Сжимаю челюсть, мышцы на шее напрягаются. Я понимаю, что ещё чуть-чуть и я сорвусь. Краем глаза вижу, как напрягается Эвелина. Она тоже видит, как я зол. Но мне плевать. Пускай скажет ещё хоть одно слово, пускай ещё хоть попробует унизить меня, напомнить о том, какой я неудачник, тут же получит по своей наглой роже.
– Вам стоит забыть, что вы когда-то были звездой мирового масштаба, господин Ламбер…
Ну всё, козлина, напросился! Я уже поднимаю руку, пальцы сжаты в кулак и готовы отставить свой отпечаток на морде засранца. Как вдруг… чувствую, что руку перехватывают. Оборачиваюсь на девку, опускаю взгляд ниже и вижу, как её пальцы окутали мой кулак. Она пытается разжать его своей тонкой ручкой. Не знаю почему, но я поддаюсь. Не просто рука, а я сам. Я больше не хочу никого бить. Злость постепенно отступает и мне становится как-то… хорошо. Спокойно. Это идиотское прикосновение… одно прикосновение её руки… и я совершенно не могу понять, что со мной происходит. Я просто превращаюсь в другого человека.
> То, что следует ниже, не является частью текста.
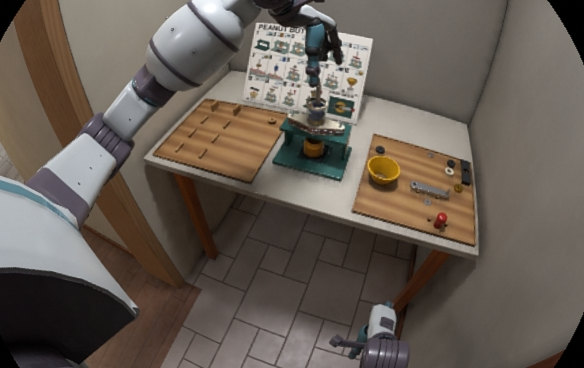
– Всё хорошо, – натянув милую улыбочку, говорит Эвелина продюсеру. – Мы уже уладили все вопросы и сейчас находимся исключительно в хороших отношениях. Можете на нас рассчитывать. Мы вас не подведём.
– Вот как? – удивляется продюсер. Впервые вижу, чтобы он таращился так. Маска наглости спала с его уродливой морды. – Вы подтверждаете, господин Ламбер?
Сглатываю, смотрю на Эвелину, затем на наши ладони, пальцы, приплетённые вместе, затем возвращаюсь к продюсеру.
– Более я не доставлю вам проблем. Можете быть уверенны.
Он всё ещё удивлён, но теперь старается этого не показывать.
– Что ж, хорошо, – говорит он. – Тогда это всё, что я хотел сказать.
Он отворачивается, и просто уходит молча.
– Что это только что было? – одёргиваю руку.
– Думаешь, мне было приятно? – недовольно доносится в ответ.
– Ну раз уж ты так в меня вцепилась.
– Ламбер! – чуть ли не кричит она, после чего понимает, что перегнула, смотрит, не услышал ли кто её, и продолжает уже более тихим голосом: – Ты самовлюблённый кретин. Что ты собирался сделать? Зачем сжал кулак? Хотел ударить его?
– Ничего я не хотел! Просто немного напрягся.
– Немного напрягся? Да ты ведь неуравновешенный психопат! Знаешь, – она щуриться, – в следующий раз можешь не рассчитывать на мою помощь! Когда тебя выкинут отсюда с позором, может хоть тогда вспомнишь единственного человека, который согласился тебе помочь!
Чёрт! Я даже не знаю, что ответить. Что эта девка делает со мной? Какого хрена я превратился в какую-то тряпку?
– И кстати, – добавляет она, – к психологу иди сам!
Она резко отворачивается, делает шаг.
– Ну и пойду! – говорю я, прежде, чем она уйдёт.
Но ей всё равно. Она уходит, даже не ответив. Никак не реагирует. Я хочу… ужасно хочу сказать ей что-нибудь обидное. Что-нибудь такое, чтобы она поняла, кто здесь главный… но не могу. Я ни хрена не могу, потому что эта ненормальная как будто заколдовала меня.